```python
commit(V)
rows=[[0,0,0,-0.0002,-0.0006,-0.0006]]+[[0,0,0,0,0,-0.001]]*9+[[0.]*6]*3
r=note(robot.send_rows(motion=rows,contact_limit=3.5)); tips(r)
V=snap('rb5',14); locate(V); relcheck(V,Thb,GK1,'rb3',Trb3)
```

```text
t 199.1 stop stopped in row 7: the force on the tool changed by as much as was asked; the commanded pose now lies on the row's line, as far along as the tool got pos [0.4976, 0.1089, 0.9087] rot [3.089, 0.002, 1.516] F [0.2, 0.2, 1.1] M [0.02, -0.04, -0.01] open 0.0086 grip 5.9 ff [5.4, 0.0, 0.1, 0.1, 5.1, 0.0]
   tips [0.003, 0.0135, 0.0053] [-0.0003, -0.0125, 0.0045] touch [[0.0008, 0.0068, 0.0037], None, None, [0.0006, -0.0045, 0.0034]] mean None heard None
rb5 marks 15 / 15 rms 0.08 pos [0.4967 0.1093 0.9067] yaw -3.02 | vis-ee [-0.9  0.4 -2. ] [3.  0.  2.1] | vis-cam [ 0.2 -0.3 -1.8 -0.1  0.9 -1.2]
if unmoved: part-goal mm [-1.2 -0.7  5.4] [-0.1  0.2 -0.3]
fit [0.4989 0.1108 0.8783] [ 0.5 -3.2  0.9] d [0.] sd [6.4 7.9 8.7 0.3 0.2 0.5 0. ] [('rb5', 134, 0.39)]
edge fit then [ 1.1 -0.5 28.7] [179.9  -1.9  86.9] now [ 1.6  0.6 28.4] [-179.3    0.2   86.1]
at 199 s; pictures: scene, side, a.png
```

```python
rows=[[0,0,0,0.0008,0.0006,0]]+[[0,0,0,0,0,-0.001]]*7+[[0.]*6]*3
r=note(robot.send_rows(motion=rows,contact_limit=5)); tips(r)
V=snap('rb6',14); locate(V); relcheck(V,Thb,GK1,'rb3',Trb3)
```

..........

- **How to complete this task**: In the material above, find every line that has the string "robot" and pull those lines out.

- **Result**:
r=note(robot.send_rows(motion=rows,contact_limit=3.5)); tips(r)
r=note(robot.send_rows(motion=rows,contact_limit=5)); tips(r)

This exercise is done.